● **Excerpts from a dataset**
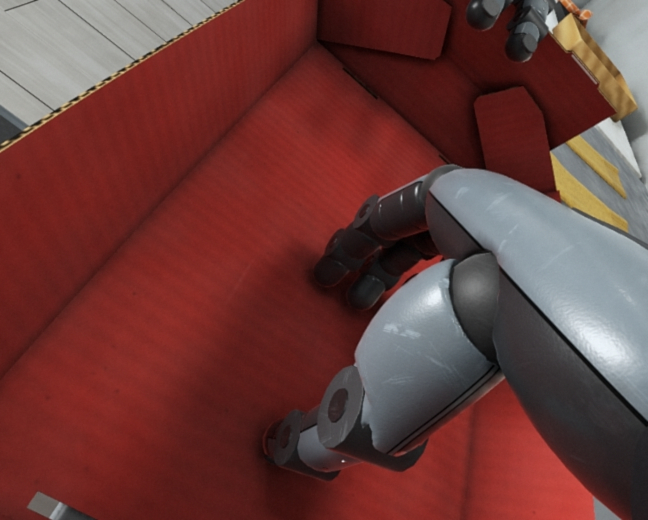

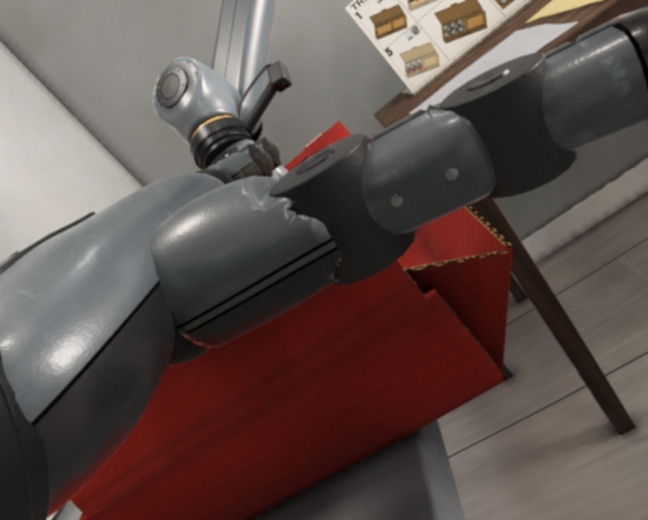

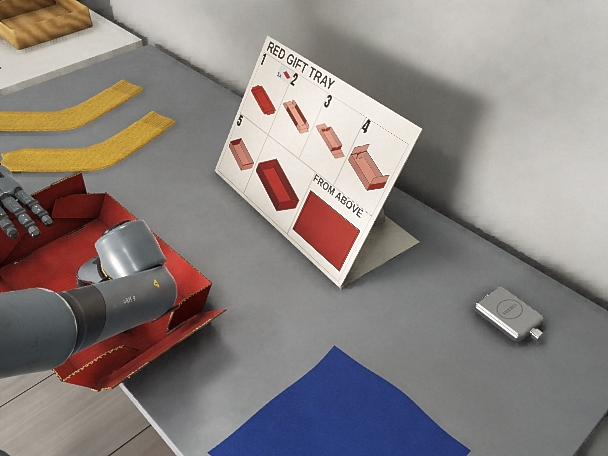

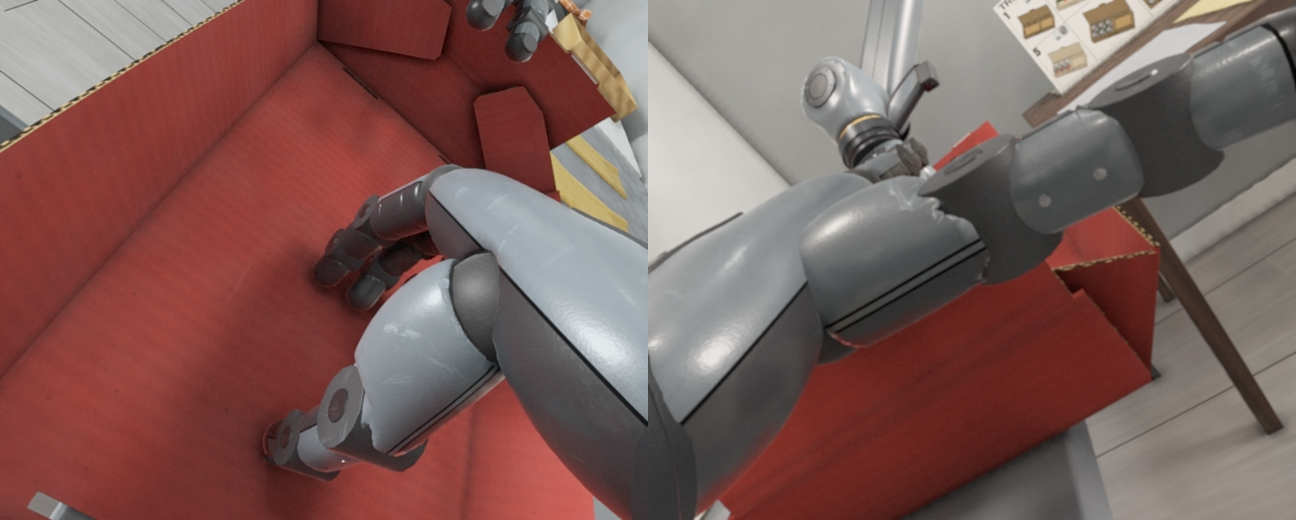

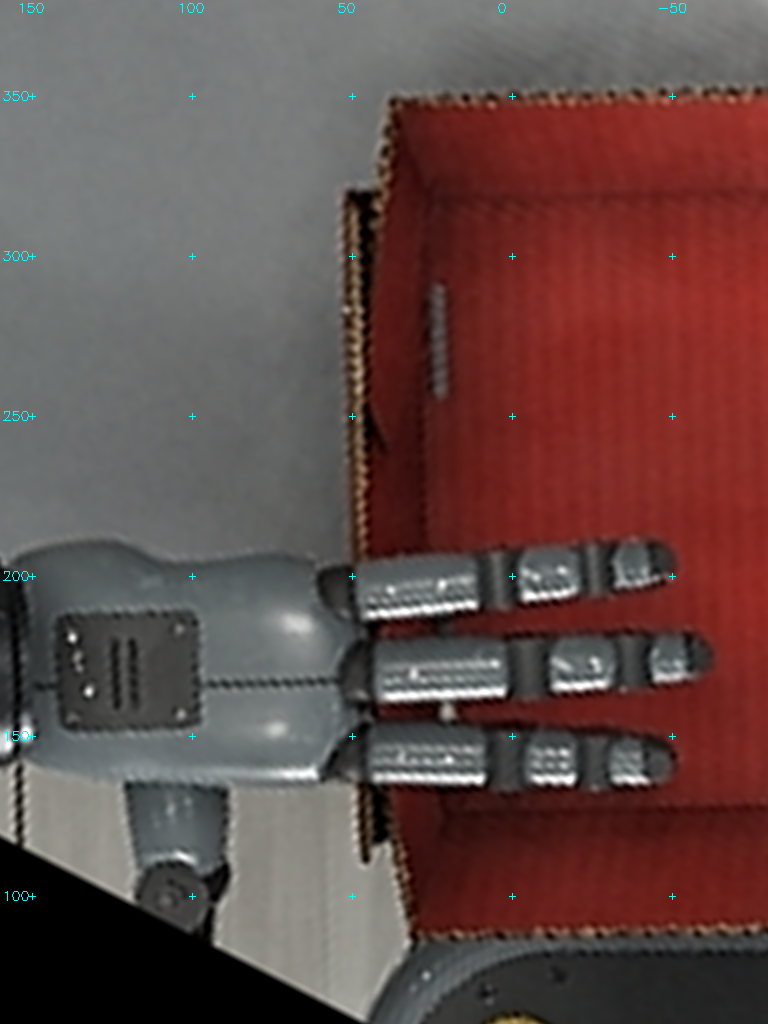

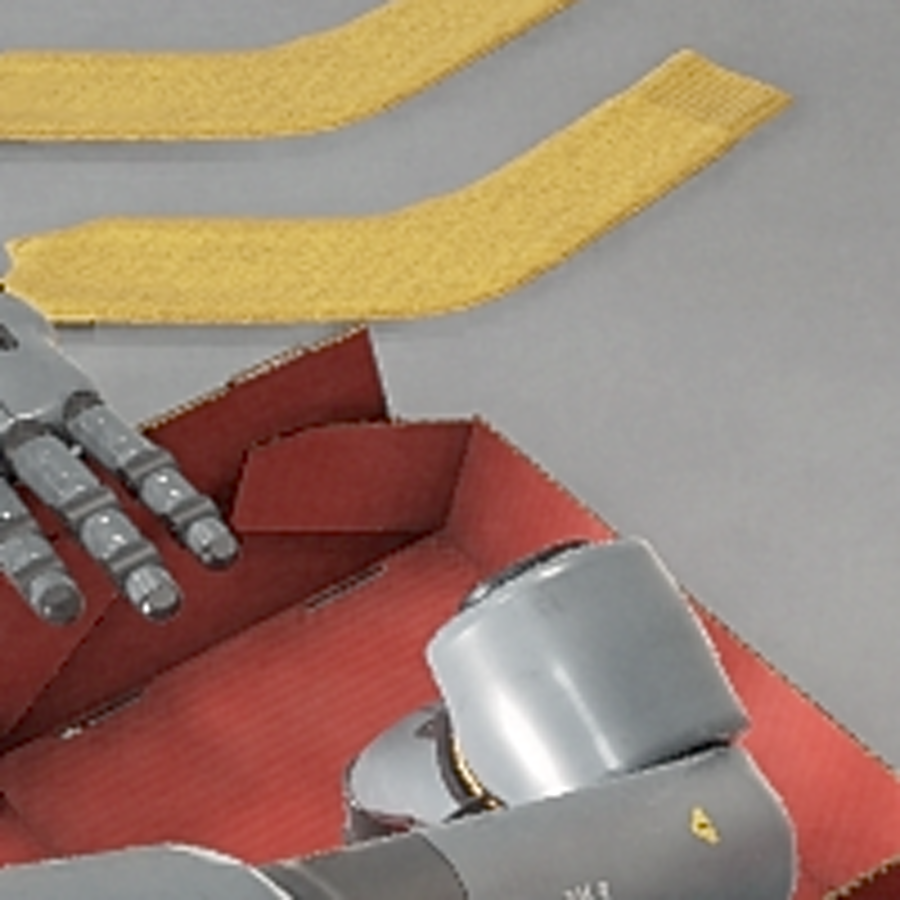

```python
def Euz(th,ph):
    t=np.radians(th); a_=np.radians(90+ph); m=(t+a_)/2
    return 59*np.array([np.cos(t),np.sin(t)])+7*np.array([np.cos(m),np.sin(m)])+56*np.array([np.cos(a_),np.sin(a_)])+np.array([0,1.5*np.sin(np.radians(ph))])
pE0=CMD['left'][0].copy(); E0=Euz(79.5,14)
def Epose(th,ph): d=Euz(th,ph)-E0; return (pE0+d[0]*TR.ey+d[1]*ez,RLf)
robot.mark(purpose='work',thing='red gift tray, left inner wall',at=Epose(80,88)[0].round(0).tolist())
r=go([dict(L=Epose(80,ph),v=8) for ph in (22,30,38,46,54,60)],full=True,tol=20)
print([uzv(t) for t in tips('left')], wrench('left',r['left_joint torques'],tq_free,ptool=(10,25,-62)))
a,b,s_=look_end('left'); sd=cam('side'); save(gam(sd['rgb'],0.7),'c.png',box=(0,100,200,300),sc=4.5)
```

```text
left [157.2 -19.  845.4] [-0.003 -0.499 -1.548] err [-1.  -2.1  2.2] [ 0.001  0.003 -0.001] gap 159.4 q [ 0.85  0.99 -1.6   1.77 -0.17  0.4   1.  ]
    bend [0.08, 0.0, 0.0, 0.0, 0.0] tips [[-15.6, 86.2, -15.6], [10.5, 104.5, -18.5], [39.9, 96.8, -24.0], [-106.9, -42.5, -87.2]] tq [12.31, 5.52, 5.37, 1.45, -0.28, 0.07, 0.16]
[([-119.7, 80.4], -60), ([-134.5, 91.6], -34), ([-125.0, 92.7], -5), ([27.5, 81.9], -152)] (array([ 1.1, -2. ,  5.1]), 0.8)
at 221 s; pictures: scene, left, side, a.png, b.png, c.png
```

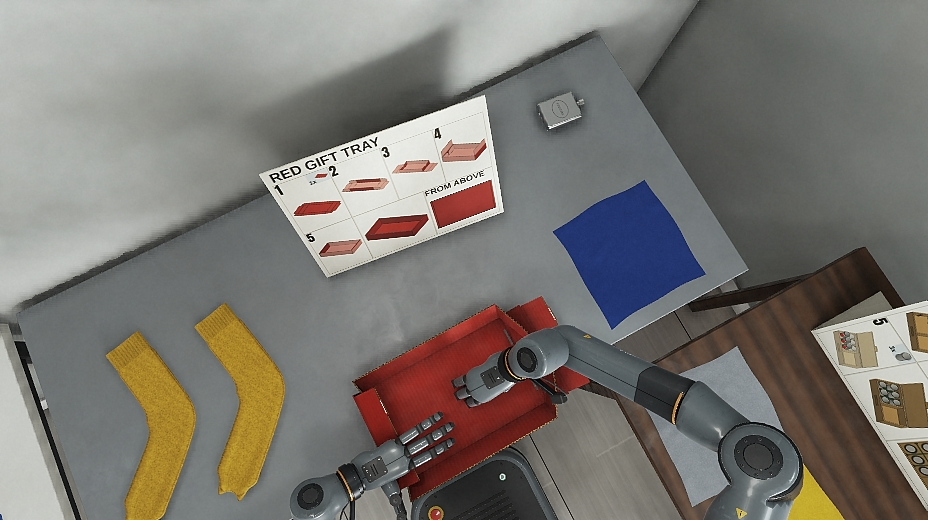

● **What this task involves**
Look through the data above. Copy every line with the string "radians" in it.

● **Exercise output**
    t=np.radians(th); a_=np.radians(90+ph); m=(t+a_)/2
    return 59*np.array([np.cos(t),np.sin(t)])+7*np.array([np.cos(m),np.sin(m)])+56*np.array([np.cos(a_),np.sin(a_)])+np.array([0,1.5*np.sin(np.radians(ph))])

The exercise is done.